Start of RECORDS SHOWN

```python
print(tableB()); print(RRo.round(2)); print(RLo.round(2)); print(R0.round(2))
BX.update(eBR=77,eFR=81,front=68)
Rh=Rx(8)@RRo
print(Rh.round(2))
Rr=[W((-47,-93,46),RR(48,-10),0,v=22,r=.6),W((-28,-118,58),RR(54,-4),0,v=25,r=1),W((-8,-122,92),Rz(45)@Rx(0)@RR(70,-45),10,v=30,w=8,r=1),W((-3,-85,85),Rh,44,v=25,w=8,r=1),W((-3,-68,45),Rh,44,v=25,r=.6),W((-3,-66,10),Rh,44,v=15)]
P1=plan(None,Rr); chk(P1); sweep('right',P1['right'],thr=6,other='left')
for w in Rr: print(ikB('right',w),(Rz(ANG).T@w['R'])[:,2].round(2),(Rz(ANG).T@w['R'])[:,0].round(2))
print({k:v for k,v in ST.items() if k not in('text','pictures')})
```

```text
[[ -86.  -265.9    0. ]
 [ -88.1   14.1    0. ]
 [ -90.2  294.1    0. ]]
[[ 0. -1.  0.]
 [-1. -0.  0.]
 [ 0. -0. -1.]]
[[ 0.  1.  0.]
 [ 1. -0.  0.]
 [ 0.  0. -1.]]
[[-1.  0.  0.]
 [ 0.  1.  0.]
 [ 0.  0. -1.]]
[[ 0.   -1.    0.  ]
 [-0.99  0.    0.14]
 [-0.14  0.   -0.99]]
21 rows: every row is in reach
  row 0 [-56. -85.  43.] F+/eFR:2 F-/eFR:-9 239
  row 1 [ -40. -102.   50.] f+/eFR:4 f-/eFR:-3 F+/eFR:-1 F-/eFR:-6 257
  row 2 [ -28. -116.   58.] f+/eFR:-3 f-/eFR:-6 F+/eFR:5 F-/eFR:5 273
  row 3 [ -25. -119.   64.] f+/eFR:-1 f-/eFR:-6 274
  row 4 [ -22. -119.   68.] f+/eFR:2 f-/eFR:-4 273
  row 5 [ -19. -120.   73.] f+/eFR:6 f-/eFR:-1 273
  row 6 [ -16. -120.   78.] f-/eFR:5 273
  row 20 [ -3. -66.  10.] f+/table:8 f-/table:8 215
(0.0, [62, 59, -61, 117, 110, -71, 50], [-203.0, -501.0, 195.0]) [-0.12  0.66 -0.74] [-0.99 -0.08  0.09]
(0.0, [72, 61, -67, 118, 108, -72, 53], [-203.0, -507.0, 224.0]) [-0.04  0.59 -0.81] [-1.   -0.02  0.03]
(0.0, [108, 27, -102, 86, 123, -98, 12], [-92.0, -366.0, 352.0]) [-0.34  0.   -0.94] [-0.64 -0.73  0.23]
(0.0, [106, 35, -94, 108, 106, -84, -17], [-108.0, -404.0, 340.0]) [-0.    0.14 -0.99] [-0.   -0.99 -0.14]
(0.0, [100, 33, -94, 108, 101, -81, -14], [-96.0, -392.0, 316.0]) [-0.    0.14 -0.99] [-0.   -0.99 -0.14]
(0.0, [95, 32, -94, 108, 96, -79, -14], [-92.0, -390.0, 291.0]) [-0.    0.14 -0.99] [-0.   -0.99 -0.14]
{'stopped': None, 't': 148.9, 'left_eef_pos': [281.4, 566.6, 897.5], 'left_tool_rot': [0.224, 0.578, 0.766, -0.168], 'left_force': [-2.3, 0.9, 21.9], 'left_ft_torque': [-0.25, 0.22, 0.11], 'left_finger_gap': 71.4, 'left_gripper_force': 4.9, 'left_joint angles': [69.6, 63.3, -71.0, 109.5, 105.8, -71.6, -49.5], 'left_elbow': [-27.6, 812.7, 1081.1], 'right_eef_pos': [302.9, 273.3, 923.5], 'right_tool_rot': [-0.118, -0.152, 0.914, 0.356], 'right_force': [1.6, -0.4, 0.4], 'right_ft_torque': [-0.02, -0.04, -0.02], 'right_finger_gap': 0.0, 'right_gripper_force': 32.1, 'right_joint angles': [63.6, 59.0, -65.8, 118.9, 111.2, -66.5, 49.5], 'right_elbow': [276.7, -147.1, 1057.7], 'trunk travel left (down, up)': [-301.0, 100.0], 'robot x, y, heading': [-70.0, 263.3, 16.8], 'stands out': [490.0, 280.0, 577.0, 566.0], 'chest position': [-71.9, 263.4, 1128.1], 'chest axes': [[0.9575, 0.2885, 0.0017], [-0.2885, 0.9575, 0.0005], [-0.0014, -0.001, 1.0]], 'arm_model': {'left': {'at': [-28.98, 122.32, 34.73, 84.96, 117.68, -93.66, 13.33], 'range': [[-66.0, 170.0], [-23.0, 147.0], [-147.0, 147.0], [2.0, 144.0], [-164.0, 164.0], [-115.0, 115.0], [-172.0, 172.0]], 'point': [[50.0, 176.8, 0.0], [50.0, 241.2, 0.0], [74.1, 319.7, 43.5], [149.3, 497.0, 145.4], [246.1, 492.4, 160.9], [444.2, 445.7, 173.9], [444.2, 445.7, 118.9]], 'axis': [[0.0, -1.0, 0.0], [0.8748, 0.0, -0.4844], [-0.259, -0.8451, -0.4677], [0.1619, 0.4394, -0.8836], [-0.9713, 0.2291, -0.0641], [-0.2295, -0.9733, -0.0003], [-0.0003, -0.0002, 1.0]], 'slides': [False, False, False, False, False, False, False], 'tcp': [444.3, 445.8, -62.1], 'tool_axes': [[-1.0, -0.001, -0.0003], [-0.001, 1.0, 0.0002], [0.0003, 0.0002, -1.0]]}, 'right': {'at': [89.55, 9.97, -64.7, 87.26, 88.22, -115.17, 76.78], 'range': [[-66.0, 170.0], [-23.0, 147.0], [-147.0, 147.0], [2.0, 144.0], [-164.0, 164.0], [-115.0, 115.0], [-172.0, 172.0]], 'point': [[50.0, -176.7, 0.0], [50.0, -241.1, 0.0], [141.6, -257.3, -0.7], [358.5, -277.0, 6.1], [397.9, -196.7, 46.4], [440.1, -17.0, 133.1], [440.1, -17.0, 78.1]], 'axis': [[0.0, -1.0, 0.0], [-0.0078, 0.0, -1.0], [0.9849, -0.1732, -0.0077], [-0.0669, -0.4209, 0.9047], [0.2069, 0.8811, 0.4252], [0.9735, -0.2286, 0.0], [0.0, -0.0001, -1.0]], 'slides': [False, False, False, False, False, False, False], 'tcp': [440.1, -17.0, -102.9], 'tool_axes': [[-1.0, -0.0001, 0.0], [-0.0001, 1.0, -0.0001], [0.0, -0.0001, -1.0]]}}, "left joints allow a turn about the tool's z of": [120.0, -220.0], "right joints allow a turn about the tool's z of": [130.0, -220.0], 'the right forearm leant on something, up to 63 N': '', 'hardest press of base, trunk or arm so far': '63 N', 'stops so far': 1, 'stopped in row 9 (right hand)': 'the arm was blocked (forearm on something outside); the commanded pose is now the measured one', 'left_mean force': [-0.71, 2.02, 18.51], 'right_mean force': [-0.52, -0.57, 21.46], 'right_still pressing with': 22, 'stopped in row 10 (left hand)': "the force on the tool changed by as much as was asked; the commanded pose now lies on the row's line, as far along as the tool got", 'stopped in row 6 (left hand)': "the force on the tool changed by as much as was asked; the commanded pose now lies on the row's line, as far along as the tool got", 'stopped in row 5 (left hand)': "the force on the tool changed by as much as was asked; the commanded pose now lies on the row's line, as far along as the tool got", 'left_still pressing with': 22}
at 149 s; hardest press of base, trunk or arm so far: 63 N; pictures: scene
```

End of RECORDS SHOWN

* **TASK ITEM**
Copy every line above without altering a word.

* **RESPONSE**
```python
print(tableB()); print(RRo.round(2)); print(RLo.round(2)); print(R0.round(2))
BX.update(eBR=77,eFR=81,front=68)
Rh=Rx(8)@RRo
print(Rh.round(2))
Rr=[W((-47,-93,46),RR(48,-10),0,v=22,r=.6),W((-28,-118,58),RR(54,-4),0,v=25,r=1),W((-8,-122,92),Rz(45)@Rx(0)@RR(70,-45),10,v=30,w=8,r=1),W((-3,-85,85),Rh,44,v=25,w=8,r=1),W((-3,-68,45),Rh,44,v=25,r=.6),W((-3,-66,10),Rh,44,v=15)]
P1=plan(None,Rr); chk(P1); sweep('right',P1['right'],thr=6,other='left')
for w in Rr: print(ikB('right',w),(Rz(ANG).T@w['R'])[:,2].round(2),(Rz(ANG).T@w['R'])[:,0].round(2))
print({k:v for k,v in ST.items() if k not in('text','pictures')})
```

```text
[[ -86.  -265.9    0. ]
 [ -88.1   14.1    0. ]
 [ -90.2  294.1    0. ]]
[[ 0. -1.  0.]
 [-1. -0.  0.]
 [ 0. -0. -1.]]
[[ 0.  1.  0.]
 [ 1. -0.  0.]
 [ 0.  0. -1.]]
[[-1.  0.  0.]
 [ 0.  1.  0.]
 [ 0.  0. -1.]]
[[ 0.   -1.    0.  ]
 [-0.99  0.    0.14]
 [-0.14  0.   -0.99]]
21 rows: every row is in reach
  row 0 [-56. -85.  43.] F+/eFR:2 F-/eFR:-9 239
  row 1 [ -40. -102.   50.] f+/eFR:4 f-/eFR:-3 F+/eFR:-1 F-/eFR:-6 257
  row 2 [ -28. -116.   58.] f+/eFR:-3 f-/eFR:-6 F+/eFR:5 F-/eFR:5 273
  row 3 [ -25. -119.   64.] f+/eFR:-1 f-/eFR:-6 274
  row 4 [ -22. -119.   68.] f+/eFR:2 f-/eFR:-4 273
  row 5 [ -19. -120.   73.] f+/eFR:6 f-/eFR:-1 273
  row 6 [ -16. -120.   78.] f-/eFR:5 273
  row 20 [ -3. -66.  10.] f+/table:8 f-/table:8 215
(0.0, [62, 59, -61, 117, 110, -71, 50], [-203.0, -501.0, 195.0]) [-0.12  0.66 -0.74] [-0.99 -0.08  0.09]
(0.0, [72, 61, -67, 118, 108, -72, 53], [-203.0, -507.0, 224.0]) [-0.04  0.59 -0.81] [-1.   -0.02  0.03]
(0.0, [108, 27, -102, 86, 123, -98, 12], [-92.0, -366.0, 352.0]) [-0.34  0.   -0.94] [-0.64 -0.73  0.23]
(0.0, [106, 35, -94, 108, 106, -84, -17], [-108.0, -404.0, 340.0]) [-0.    0.14 -0.99] [-0.   -0.99 -0.14]
(0.0, [100, 33, -94, 108, 101, -81, -14], [-96.0, -392.0, 316.0]) [-0.    0.14 -0.99] [-0.   -0.99 -0.14]
(0.0, [95, 32, -94, 108, 96, -79, -14], [-92.0, -390.0, 291.0]) [-0.    0.14 -0.99] [-0.   -0.99 -0.14]
{'stopped': None, 't': 148.9, 'left_eef_pos': [281.4, 566.6, 897.5], 'left_tool_rot': [0.224, 0.578, 0.766, -0.168], 'left_force': [-2.3, 0.9, 21.9], 'left_ft_torque': [-0.25, 0.22, 0.11], 'left_finger_gap': 71.4, 'left_gripper_force': 4.9, 'left_joint angles': [69.6, 63.3, -71.0, 109.5, 105.8, -71.6, -49.5], 'left_elbow': [-27.6, 812.7, 1081.1], 'right_eef_pos': [302.9, 273.3, 923.5], 'right_tool_rot': [-0.118, -0.152, 0.914, 0.356], 'right_force': [1.6, -0.4, 0.4], 'right_ft_torque': [-0.02, -0.04, -0.02], 'right_finger_gap': 0.0, 'right_gripper_force': 32.1, 'right_joint angles': [63.6, 59.0, -65.8, 118.9, 111.2, -66.5, 49.5], 'right_elbow': [276.7, -147.1, 1057.7], 'trunk travel left (down, up)': [-301.0, 100.0], 'robot x, y, heading': [-70.0, 263.3, 16.8], 'stands out': [490.0, 280.0, 577.0, 566.0], 'chest position': [-71.9, 263.4, 1128.1], 'chest axes': [[0.9575, 0.2885, 0.0017], [-0.2885, 0.9575, 0.0005], [-0.0014, -0.001, 1.0]], 'arm_model': {'left': {'at': [-28.98, 122.32, 34.73, 84.96, 117.68, -93.66, 13.33], 'range': [[-66.0, 170.0], [-23.0, 147.0], [-147.0, 147.0], [2.0, 144.0], [-164.0, 164.0], [-115.0, 115.0], [-172.0, 172.0]], 'point': [[50.0, 176.8, 0.0], [50.0, 241.2, 0.0], [74.1, 319.7, 43.5], [149.3, 497.0, 145.4], [246.1, 492.4, 160.9], [444.2, 445.7, 173.9], [444.2, 445.7, 118.9]], 'axis': [[0.0, -1.0, 0.0], [0.8748, 0.0, -0.4844], [-0.259, -0.8451, -0.4677], [0.1619, 0.4394, -0.8836], [-0.9713, 0.2291, -0.0641], [-0.2295, -0.9733, -0.0003], [-0.0003, -0.0002, 1.0]], 'slides': [False, False, False, False, False, False, False], 'tcp': [444.3, 445.8, -62.1], 'tool_axes': [[-1.0, -0.001, -0.0003], [-0.001, 1.0, 0.0002], [0.0003, 0.0002, -1.0]]}, 'right': {'at': [89.55, 9.97, -64.7, 87.26, 88.22, -115.17, 76.78], 'range': [[-66.0, 170.0], [-23.0, 147.0], [-147.0, 147.0], [2.0, 144.0], [-164.0, 164.0], [-115.0, 115.0], [-172.0, 172.0]], 'point': [[50.0, -176.7, 0.0], [50.0, -241.1, 0.0], [141.6, -257.3, -0.7], [358.5, -277.0, 6.1], [397.9, -196.7, 46.4], [440.1, -17.0, 133.1], [440.1, -17.0, 78.1]], 'axis': [[0.0, -1.0, 0.0], [-0.0078, 0.0, -1.0], [0.9849, -0.1732, -0.0077], [-0.0669, -0.4209, 0.9047], [0.2069, 0.8811, 0.4252], [0.9735, -0.2286, 0.0], [0.0, -0.0001, -1.0]], 'slides': [False, False, False, False, False, False, False], 'tcp': [440.1, -17.0, -102.9], 'tool_axes': [[-1.0, -0.0001, 0.0], [-0.0001, 1.0, -0.0001], [0.0, -0.0001, -1.0]]}}, "left joints allow a turn about the tool's z of": [120.0, -220.0], "right joints allow a turn about the tool's z of": [130.0, -220.0], 'the right forearm leant on something, up to 63 N': '', 'hardest press of base, trunk or arm so far': '63 N', 'stops so far': 1, 'stopped in row 9 (right hand)': 'the arm was blocked (forearm on something outside); the commanded pose is now the measured one', 'left_mean force': [-0.71, 2.02, 18.51], 'right_mean force': [-0.52, -0.57, 21.46], 'right_still pressing with': 22, 'stopped in row 10 (left hand)': "the force on the tool changed by as much as was asked; the commanded pose now lies on the row's line, as far along as the tool got", 'stopped in row 6 (left hand)': "the force on the tool changed by as much as was asked; the commanded pose now lies on the row's line, as far along as the tool got", 'stopped in row 5 (left hand)': "the force on the tool changed by as much as was asked; the commanded pose now lies on the row's line, as far along as the tool got", 'left_still pressing with': 22}
at 149 s; hardest press of base, trunk or arm so far: 63 N; pictures: scene
```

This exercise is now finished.